- Care home
Lucerne House
Report from 8 July 2024 assessment
Contents
On this page
- Overview
- Kindness, compassion and dignity
- Treating people as individuals
- Independence, choice and control
- Responding to people’s immediate needs
- Workforce wellbeing and enablement
Caring
People were encouraged to make their own decisions and choices about their day-to-day life. We observed people being offered choices in all aspects of their daily lives, what time they got up and what they done each day. People were supported by staff who were kind and compassionate. They promoted an inclusive, supportive environment where people’s independence was promoted.
This service scored 75 (out of 100) for this area. Find out what we look at when we assess this area and How we calculate these scores.
Kindness, compassion and dignity
We did not look at Kindness, compassion and dignity during this assessment. The score for this quality statement is based on the previous rating for Caring.
Treating people as individuals
We did not look at Treating people as individuals during this assessment. The score for this quality statement is based on the previous rating for Caring.
Independence, choice and control
One person told us they enjoyed going out each day. They told us how they liked to travel and what they liked to do when they were out. They said they were happy. Another person told us, “I get on with all staff, there’s not one I don’t get on with.” Relatives of people living at Lucerne House generally spoke well of the service. One said, “[Name] is living a good life, stress free.” Relatives of people living at the Supported Living service spoke of concerns they had around a number of changes at the services and how this had impacted on people. They said the changes at the Supported Living services, which included more emphasis on promoting people’s individual independence may be impacting on their loved ones. For example, each person being responsible for shopping for, preparing and cooking their own meals. Relatives told us they were concerned that the level of support people required to do this was not always provided in a way that met their loved one’s specific needs.
The management team and staff told us how they worked to help ensure people remained independent and were able to gain new skills. Staff told us that the new ways of working in the supported living services was helping to promote people’s independence. They told us about the changes to the medicines system which had also been changed to promote independence. Staff told us that in general people were enjoying these changes.

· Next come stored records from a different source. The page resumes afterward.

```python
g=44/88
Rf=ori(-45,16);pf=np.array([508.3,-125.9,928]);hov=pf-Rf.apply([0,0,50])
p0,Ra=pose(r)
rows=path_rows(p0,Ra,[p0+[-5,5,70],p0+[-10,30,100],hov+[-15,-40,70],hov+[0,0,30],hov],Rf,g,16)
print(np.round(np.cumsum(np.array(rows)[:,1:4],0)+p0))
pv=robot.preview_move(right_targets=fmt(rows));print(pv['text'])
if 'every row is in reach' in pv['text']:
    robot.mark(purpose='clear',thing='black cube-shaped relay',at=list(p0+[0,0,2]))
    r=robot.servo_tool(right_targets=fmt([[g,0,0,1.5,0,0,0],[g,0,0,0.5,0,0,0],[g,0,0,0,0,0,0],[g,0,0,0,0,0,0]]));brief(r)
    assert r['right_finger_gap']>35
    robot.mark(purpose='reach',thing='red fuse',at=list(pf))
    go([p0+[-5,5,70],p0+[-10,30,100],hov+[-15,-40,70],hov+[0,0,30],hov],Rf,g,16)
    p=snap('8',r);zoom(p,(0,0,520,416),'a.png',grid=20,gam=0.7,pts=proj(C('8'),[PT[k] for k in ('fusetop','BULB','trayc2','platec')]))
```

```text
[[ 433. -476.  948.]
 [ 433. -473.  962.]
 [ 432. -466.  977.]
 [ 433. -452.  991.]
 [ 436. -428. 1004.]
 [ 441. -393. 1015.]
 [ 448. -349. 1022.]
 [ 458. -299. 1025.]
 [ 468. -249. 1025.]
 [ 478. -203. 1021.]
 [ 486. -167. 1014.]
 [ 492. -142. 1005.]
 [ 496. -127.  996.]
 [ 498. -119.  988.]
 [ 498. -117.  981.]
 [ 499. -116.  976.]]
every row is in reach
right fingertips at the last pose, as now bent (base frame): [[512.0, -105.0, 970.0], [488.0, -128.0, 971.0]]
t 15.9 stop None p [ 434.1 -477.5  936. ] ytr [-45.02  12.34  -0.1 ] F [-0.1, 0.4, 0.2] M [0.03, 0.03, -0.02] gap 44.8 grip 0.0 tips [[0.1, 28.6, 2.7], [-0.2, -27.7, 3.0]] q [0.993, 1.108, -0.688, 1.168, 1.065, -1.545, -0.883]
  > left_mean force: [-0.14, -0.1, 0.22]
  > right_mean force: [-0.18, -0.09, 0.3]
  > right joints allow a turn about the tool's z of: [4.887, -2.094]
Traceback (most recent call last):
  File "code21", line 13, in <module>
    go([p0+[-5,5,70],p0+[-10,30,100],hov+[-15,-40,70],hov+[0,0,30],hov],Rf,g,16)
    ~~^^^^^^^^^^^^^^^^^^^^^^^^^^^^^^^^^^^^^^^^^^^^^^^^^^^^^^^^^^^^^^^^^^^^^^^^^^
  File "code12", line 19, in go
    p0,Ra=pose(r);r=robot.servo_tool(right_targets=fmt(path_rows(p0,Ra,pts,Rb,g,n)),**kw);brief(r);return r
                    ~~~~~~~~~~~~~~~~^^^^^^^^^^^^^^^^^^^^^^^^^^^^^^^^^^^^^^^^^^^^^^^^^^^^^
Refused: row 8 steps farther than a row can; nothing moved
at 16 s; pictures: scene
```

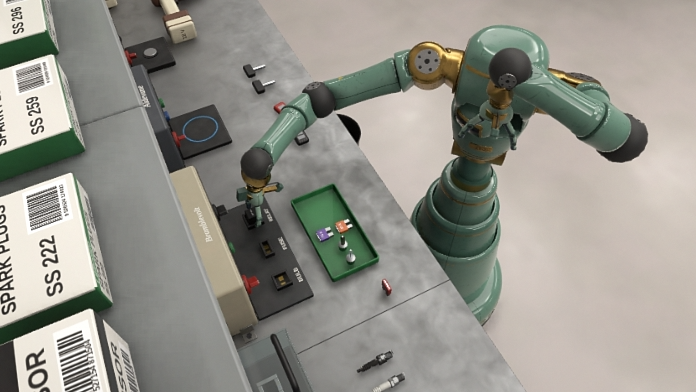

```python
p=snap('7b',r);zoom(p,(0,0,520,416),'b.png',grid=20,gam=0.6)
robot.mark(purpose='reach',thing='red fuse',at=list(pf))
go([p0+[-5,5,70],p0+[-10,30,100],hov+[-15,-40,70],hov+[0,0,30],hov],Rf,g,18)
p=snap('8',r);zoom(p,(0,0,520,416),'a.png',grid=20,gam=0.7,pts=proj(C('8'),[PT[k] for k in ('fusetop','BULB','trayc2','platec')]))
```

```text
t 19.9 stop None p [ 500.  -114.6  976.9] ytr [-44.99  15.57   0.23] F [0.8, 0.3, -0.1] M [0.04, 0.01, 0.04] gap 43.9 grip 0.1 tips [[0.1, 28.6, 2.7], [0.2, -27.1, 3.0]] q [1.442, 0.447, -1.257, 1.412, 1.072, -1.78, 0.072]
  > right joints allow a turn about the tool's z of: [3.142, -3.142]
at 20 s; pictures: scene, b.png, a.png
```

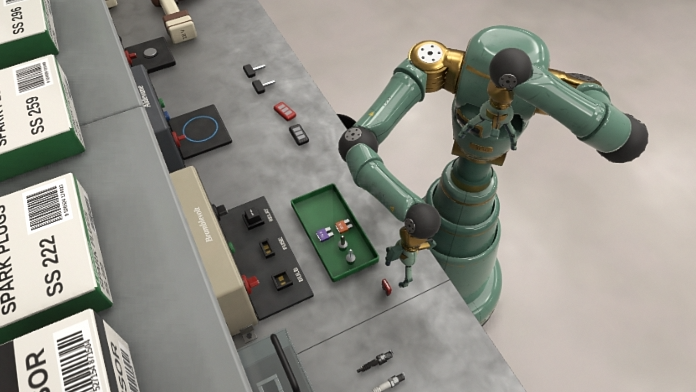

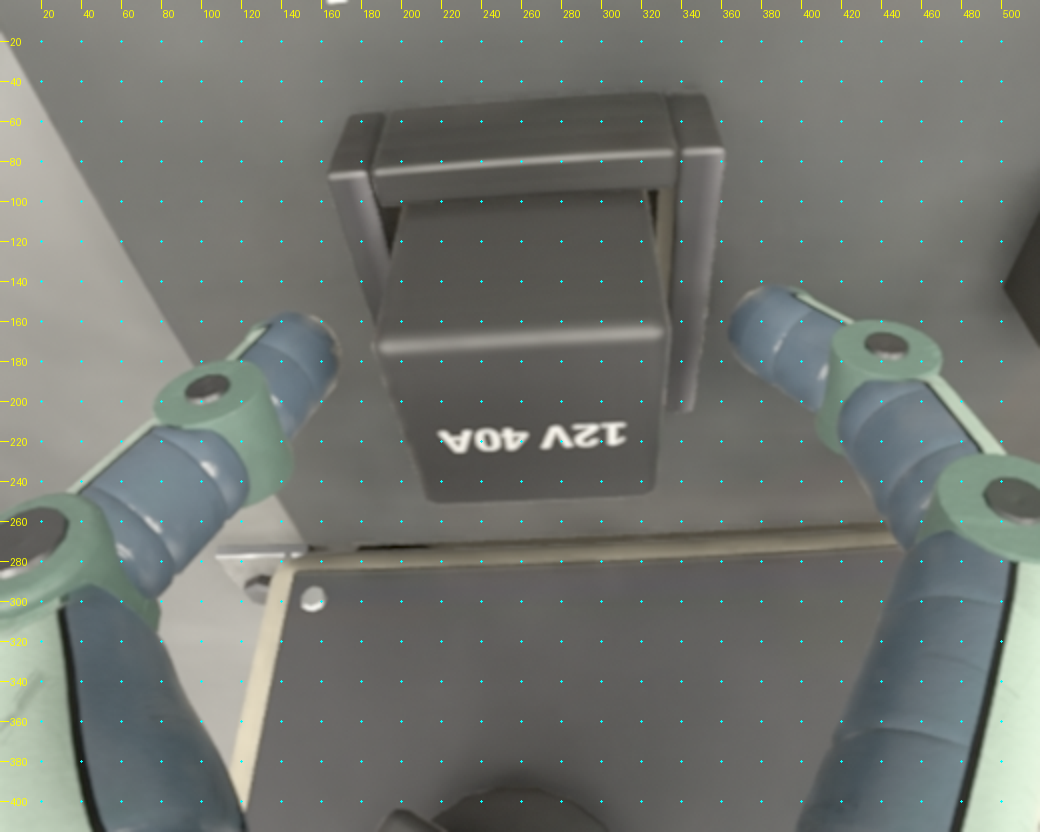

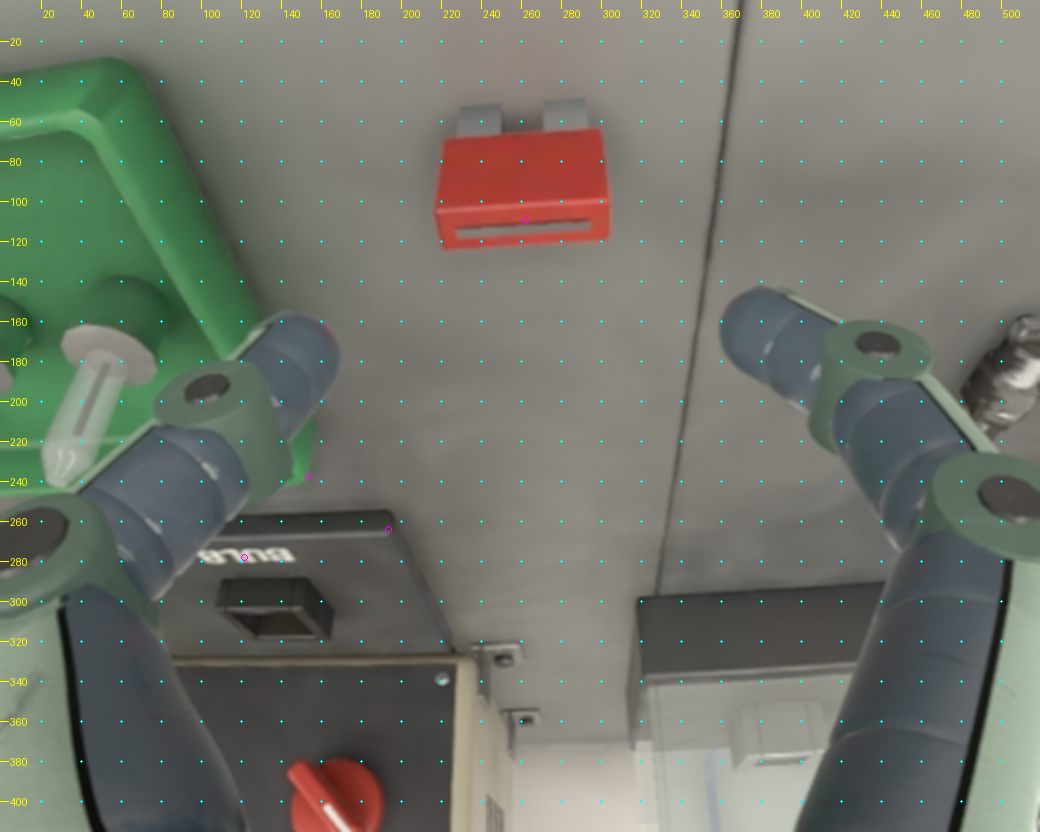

This section relates to Lucerne House and not the ‘Supported Living’ settings. We saw people were sitting together in the lounge with staff present. Staff were chatting with people, asking them what they would like to do and supporting them to make their own decisions by offering choices. People were in kitchen with staff, they were working and preparing food independently but chatting together. When people were not engaging in any activity then staff supported them to find something to do, for example, watching a film of the persons choice. Equally, after a busy morning out, some people were dozing in their chairs after lunch and staff asked them if they would like to have a rest on their beds. Throughout the day people were supported to spend the day as they wished. People were cheerful, happy and smiley. They engaged with staff and asked for support when they needed it. If people appeared distressed staff intervened promptly to reassure and help diffuse any distress or worries.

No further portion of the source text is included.